L'étranger s'inclina avec une galanterie tout italienne et se confondit en protestations. Il allait certainement importuner, par ses discours abstraits et ses formules, une charmante dame dont les soucis devaient être plus légers. Mi par bravade, mi par réelle curiosité, Angélique demanda d'assister à la discussion. Cependant, pour ne pas être indiscrète, elle alla s'asseoir dans l'angle d'une haute croisée ouverte sur la cour.

On était en hiver, mais le froid était sec et le soleil continuait de briller. Des cours, montait l'odeur des braseros de cuivre autour desquels se chauffaient les valets. Angélique, un travail de broderie à la main, tendait l'oreille aux propos des deux hommes, qui s'étaient assis face à face près de la cheminée, où l'on entretenait sans conviction un petit feu de bois.

Ils parlèrent d'abord de personnalités qui lui étaient totalement inconnues : du philosophe anglais Bacon, du français Descartes, de l'ingénieur français Blondel contre lequel les causeurs s'indignèrent fort, car celui-ci, disait-on, traitait les théories de Galilée de paradoxes stériles.

De tout ceci, Angélique finit par comprendre que l'arrivant était un partisan acharné du nommé Descartes, que son mari au contraire combattait.

Assis au creux de son fauteuil de tapisserie dans une de ces poses nonchalantes qu'il affectionnait, Joffrey de Peyrac semblait à peine plus sérieux que lorsqu'il discutait avec les dames des rimes d'un sonnet.
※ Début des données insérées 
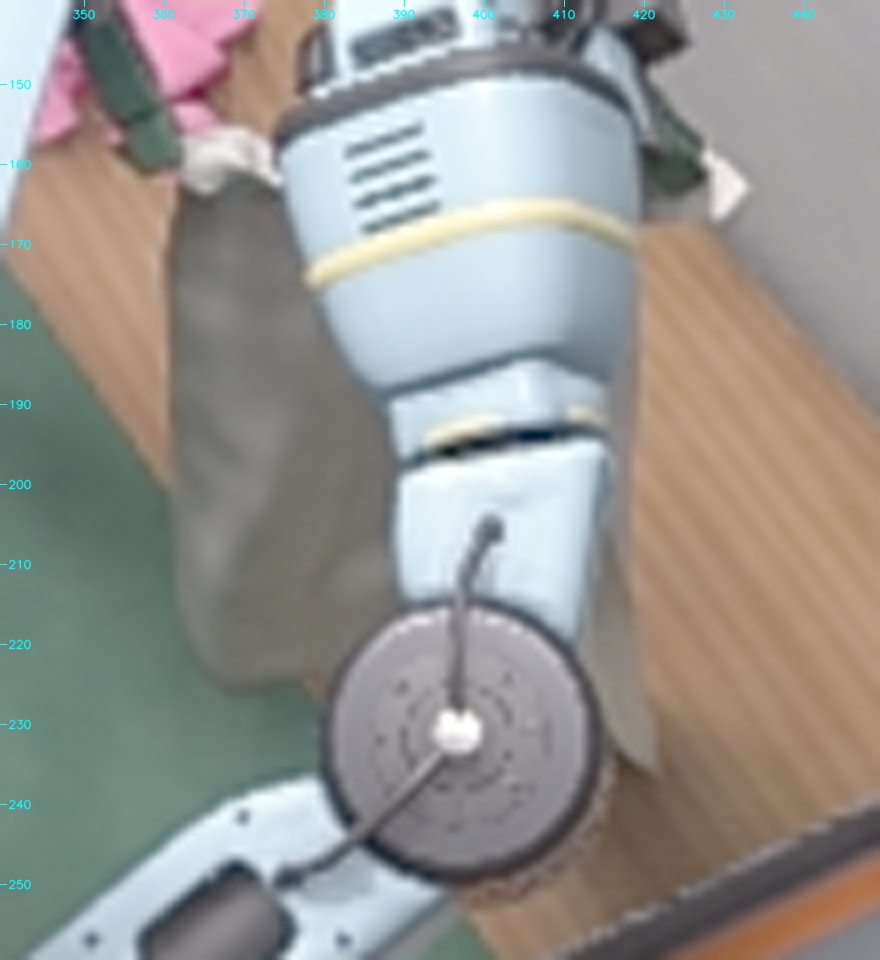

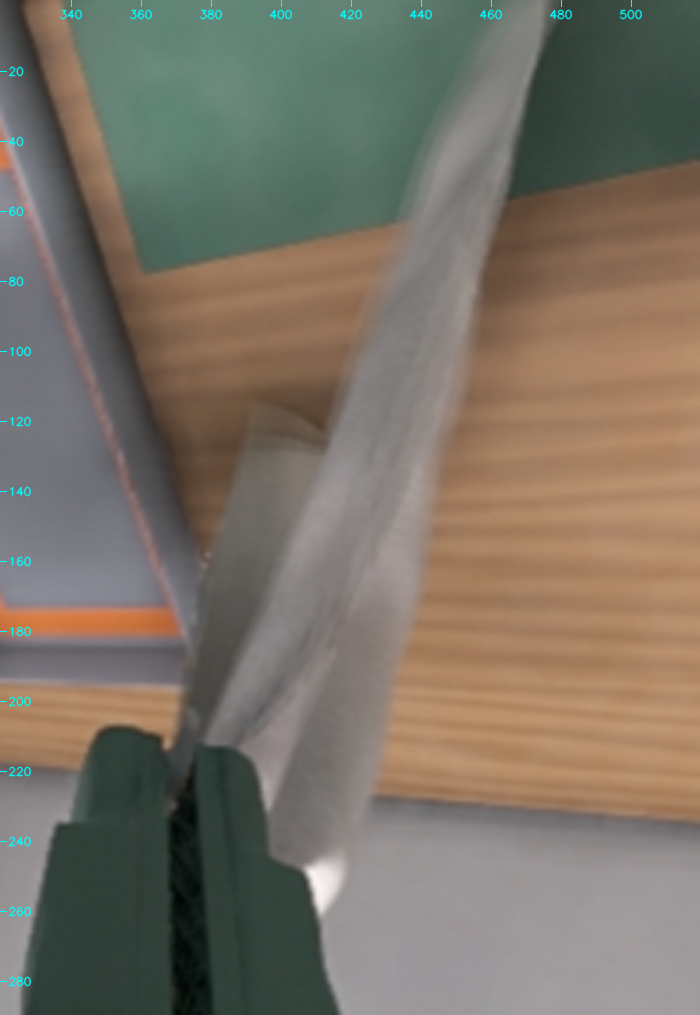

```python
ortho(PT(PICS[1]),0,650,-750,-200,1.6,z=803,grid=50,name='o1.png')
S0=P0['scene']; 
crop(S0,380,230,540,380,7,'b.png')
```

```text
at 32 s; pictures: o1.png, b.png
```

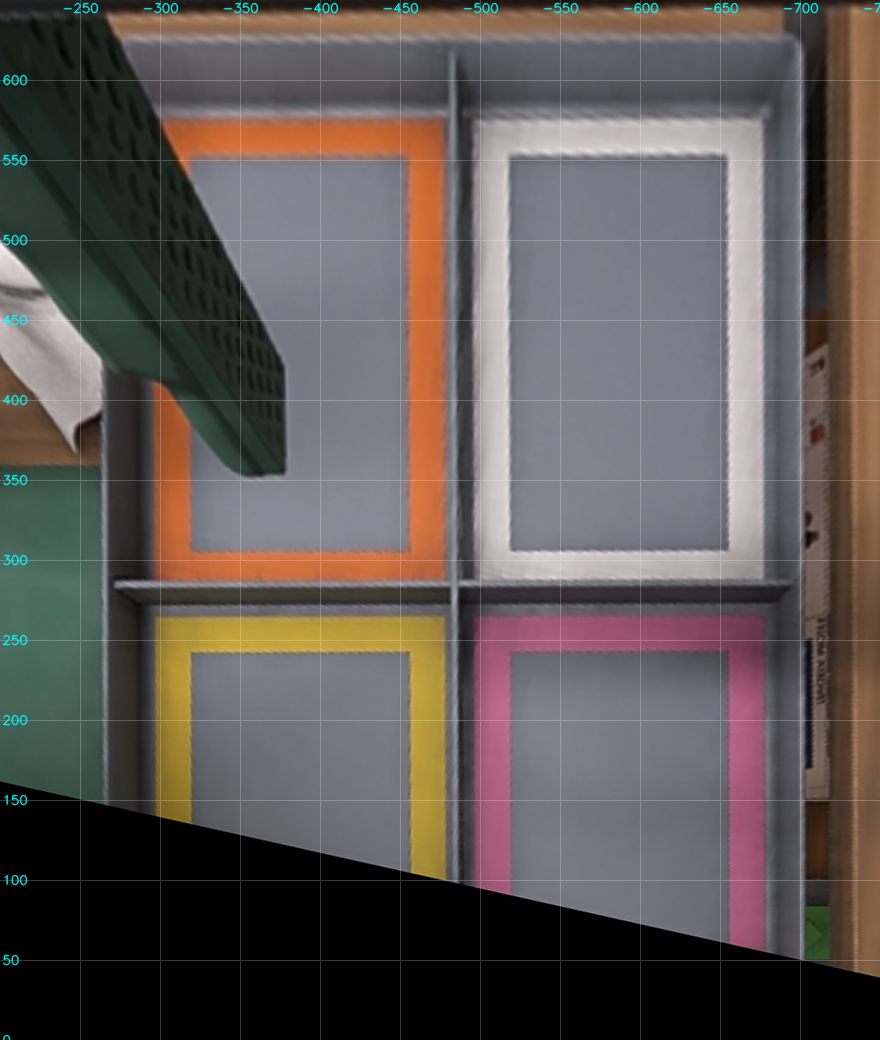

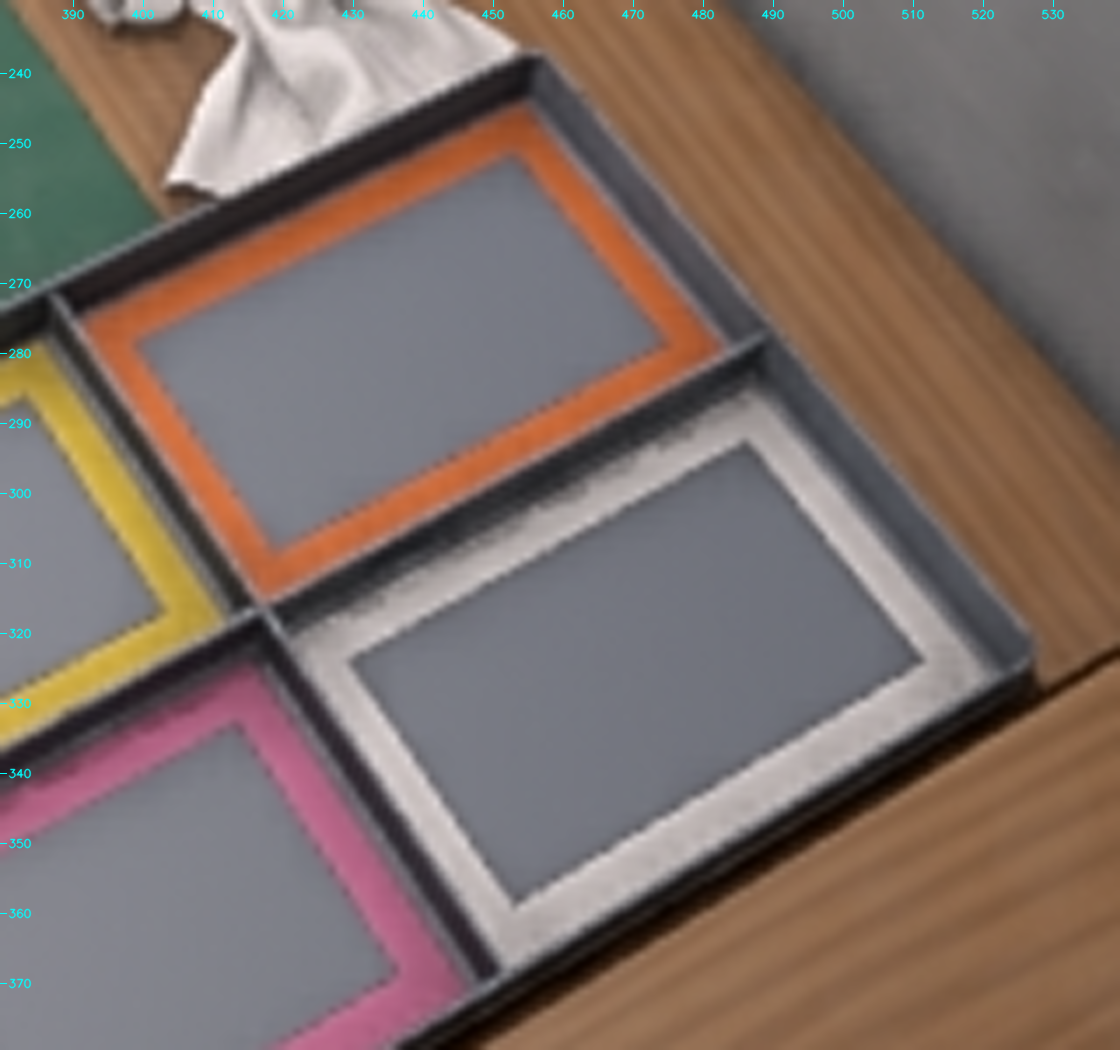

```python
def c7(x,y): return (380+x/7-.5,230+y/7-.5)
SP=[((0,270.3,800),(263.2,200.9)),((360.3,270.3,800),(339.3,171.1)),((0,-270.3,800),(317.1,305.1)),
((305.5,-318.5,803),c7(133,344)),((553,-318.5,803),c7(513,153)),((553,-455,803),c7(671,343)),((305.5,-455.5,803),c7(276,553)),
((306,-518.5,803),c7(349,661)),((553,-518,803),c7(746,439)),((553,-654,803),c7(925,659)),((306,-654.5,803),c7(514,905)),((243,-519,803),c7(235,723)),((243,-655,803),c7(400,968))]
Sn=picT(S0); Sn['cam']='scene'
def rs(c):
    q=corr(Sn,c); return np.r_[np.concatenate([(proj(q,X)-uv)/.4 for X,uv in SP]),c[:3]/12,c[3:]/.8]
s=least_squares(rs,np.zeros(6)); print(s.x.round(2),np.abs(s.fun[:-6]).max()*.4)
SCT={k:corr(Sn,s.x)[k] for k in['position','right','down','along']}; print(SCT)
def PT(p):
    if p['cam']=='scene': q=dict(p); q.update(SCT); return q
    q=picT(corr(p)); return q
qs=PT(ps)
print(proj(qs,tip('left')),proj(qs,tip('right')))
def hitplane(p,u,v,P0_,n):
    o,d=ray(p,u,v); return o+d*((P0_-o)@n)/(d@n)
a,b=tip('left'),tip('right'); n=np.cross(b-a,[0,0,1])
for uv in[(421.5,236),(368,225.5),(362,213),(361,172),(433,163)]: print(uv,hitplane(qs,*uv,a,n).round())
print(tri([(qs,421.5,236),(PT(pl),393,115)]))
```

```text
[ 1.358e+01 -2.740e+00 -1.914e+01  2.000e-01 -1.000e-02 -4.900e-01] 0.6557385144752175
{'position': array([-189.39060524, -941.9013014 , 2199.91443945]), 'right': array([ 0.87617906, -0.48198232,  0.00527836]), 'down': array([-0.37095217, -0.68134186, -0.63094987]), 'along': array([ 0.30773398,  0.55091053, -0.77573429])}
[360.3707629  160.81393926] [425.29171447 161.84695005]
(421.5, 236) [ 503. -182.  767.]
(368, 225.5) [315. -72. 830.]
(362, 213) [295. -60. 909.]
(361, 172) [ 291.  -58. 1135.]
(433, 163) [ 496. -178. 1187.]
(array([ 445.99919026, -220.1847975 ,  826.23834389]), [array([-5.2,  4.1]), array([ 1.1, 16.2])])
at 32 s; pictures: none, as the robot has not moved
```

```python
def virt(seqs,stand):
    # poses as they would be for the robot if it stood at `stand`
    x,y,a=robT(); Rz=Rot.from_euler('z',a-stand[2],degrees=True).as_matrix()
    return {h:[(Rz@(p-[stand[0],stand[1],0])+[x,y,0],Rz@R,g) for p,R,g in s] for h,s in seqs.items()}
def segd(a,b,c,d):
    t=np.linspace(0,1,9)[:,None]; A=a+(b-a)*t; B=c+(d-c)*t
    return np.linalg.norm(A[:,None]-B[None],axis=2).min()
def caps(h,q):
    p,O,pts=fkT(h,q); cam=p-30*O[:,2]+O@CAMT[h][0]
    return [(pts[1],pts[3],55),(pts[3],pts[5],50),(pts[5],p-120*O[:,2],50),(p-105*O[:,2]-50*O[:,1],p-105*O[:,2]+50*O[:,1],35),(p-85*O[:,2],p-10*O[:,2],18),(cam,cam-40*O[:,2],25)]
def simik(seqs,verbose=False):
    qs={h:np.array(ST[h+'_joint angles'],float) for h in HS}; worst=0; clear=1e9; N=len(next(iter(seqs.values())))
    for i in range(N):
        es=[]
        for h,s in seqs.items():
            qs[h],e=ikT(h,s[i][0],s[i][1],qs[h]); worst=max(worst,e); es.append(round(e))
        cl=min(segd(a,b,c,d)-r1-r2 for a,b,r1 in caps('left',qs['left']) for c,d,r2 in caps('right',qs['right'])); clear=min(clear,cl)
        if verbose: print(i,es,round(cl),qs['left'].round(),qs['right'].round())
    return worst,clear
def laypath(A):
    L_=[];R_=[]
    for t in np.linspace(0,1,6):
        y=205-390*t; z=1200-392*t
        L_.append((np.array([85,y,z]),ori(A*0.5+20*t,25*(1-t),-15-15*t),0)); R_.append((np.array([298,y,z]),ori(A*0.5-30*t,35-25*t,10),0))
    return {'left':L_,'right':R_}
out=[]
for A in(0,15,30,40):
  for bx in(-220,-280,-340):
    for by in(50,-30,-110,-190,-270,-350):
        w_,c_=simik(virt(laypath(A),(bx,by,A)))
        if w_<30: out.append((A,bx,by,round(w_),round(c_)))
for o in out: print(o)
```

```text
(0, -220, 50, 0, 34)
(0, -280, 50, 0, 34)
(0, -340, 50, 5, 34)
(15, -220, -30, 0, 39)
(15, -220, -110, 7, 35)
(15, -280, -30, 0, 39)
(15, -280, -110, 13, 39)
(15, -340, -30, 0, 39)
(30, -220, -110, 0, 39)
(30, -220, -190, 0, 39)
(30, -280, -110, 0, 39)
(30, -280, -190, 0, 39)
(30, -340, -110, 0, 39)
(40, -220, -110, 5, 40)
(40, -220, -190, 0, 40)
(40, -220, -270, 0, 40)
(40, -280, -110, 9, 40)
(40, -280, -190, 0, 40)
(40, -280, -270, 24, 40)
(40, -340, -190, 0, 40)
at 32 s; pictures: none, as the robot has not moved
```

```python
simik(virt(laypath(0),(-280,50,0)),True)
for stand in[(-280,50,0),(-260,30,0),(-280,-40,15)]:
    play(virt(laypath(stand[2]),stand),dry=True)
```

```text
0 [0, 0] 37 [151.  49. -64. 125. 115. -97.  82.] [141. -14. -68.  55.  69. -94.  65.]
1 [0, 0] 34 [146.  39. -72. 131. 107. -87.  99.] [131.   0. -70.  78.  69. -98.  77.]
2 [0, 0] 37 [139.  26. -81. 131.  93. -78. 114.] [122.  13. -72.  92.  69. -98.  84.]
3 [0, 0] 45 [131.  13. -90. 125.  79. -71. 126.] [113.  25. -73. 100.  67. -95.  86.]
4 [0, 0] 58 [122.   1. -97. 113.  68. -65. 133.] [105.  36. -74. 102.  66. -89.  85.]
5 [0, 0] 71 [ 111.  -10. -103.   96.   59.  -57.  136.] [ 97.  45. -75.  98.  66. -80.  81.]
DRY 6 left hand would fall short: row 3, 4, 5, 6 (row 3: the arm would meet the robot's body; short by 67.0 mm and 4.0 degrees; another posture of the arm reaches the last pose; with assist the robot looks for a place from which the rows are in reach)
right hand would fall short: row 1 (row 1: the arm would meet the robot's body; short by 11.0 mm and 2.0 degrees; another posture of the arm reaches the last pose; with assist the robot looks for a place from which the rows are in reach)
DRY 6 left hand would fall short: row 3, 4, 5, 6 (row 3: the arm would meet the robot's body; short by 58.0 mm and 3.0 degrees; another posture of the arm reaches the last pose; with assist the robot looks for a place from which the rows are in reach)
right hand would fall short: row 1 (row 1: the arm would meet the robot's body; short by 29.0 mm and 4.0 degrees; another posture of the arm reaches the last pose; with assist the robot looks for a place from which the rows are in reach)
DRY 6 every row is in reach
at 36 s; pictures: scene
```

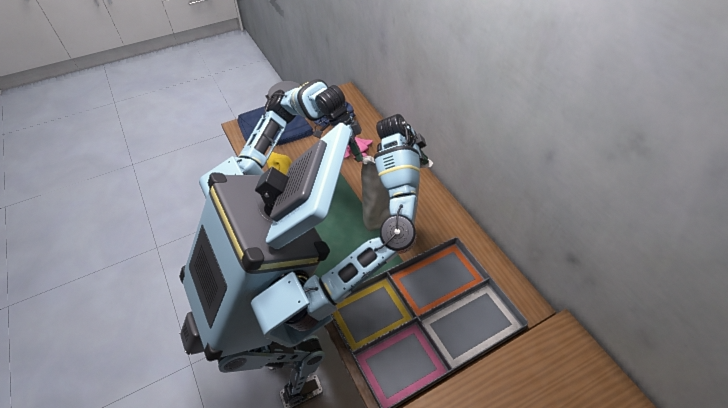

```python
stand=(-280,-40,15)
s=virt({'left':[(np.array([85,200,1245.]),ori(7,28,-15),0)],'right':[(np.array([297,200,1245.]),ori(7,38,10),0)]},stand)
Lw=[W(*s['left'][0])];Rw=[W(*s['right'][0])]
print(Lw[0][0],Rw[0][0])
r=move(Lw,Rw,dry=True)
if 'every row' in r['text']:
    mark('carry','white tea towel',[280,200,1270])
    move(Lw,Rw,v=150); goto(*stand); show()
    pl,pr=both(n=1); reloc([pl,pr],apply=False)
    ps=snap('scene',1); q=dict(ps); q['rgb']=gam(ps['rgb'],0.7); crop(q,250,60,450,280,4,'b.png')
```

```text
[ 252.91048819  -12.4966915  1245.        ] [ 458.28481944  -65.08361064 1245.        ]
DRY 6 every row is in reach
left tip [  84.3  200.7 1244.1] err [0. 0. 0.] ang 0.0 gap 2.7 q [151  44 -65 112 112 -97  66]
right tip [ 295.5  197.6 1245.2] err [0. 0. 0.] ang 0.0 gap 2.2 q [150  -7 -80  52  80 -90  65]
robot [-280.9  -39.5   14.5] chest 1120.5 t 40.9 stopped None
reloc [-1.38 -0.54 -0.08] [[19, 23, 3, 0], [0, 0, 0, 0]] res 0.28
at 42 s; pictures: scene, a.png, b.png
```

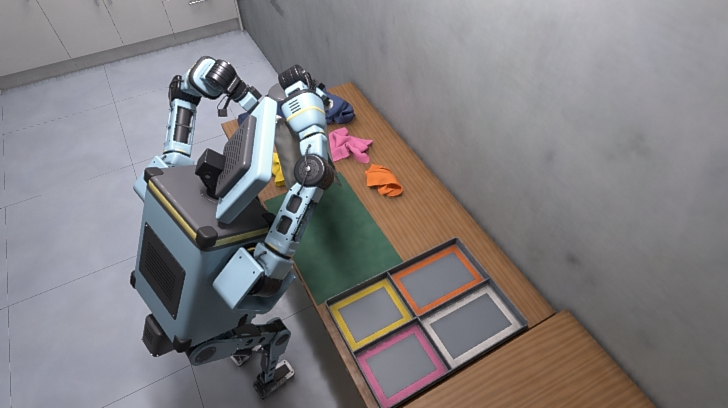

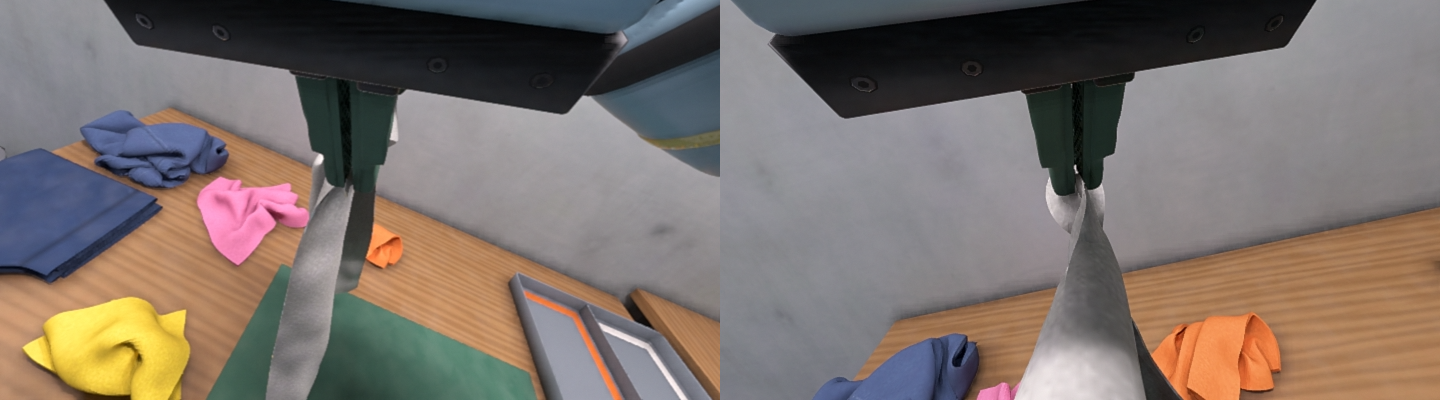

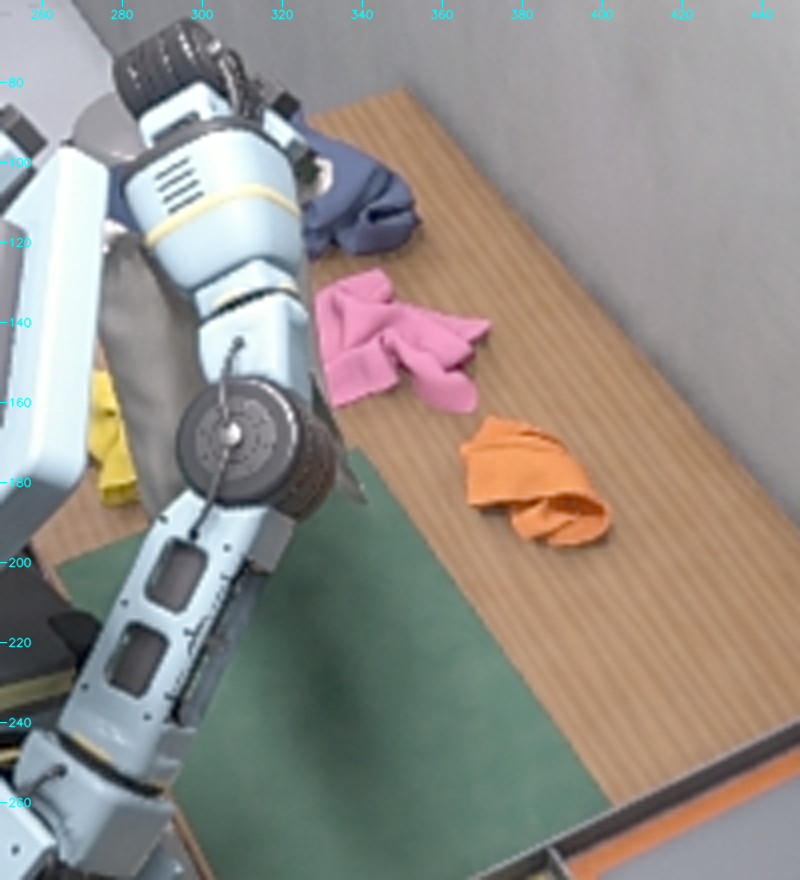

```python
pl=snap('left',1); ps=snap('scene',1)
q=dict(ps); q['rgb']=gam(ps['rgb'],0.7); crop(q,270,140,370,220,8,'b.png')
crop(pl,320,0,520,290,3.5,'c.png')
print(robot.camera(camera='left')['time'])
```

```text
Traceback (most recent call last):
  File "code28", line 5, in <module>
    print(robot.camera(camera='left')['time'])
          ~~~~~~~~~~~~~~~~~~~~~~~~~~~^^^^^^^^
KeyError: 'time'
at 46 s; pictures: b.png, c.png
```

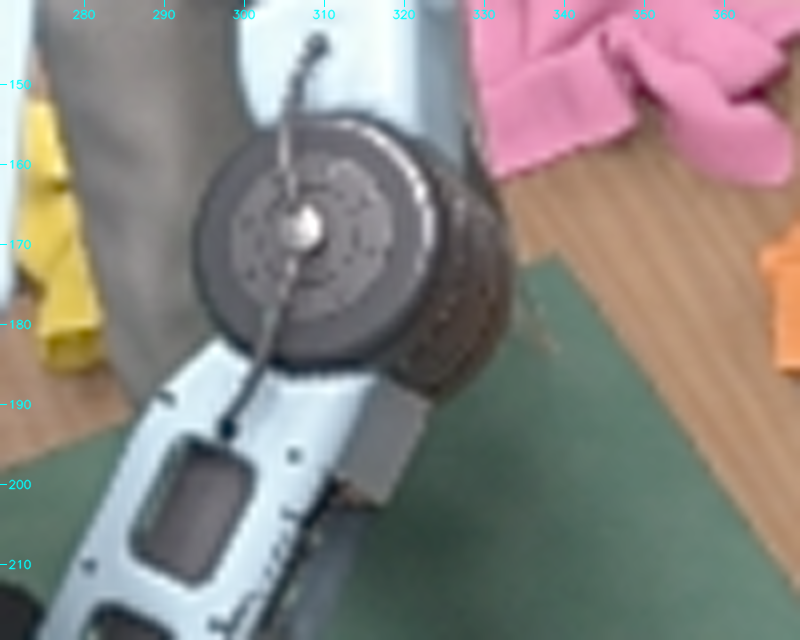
Son attitude désinvolte tranchait avec celle de son interlocuteur, raidi au bord de son tabouret par la passion que lui inspirait leur dialogue.

– Votre Descartes est assurément un génie, disait le comte, mais ceci ne veut pas dire qu'en tout et pour tout il ait raison.

L'Italien s'échauffait.

– Je suis bien curieux de savoir comment vous pourrez le prendre en défaut. Voyons ! Voici un homme qui, le premier, à la scolastique et aux idées abstraites et religieuses a opposé sa méthode expérimentale. Désormais, au lieu de juger les choses comme on le faisait autrefois selon les principes absolus, on les jugera en effectuant des mesures et des expériences, pour en déduire ensuite les lois mathématiques. Cela, nous le devrons à Descartes. Comment vous, qui affectez de posséder l'esprit réaliste cher aux hommes de la Renaissance, pouvez-vous ne pas adhérer à ce système ?

– J'y adhère, croyez-moi, mon ami. Je suis convaincu que sans Descartes jamais la science n'aurait pu émerger de la croûte de sottises dans laquelle ces derniers siècles l'ont ensevelie. Mais je lui reproche d'avoir manqué de franchise envers son propre génie. Ses théories sont entachées d'erreurs flagrantes. Mais je ne veux, point vous contrarier si vous êtes convaincu.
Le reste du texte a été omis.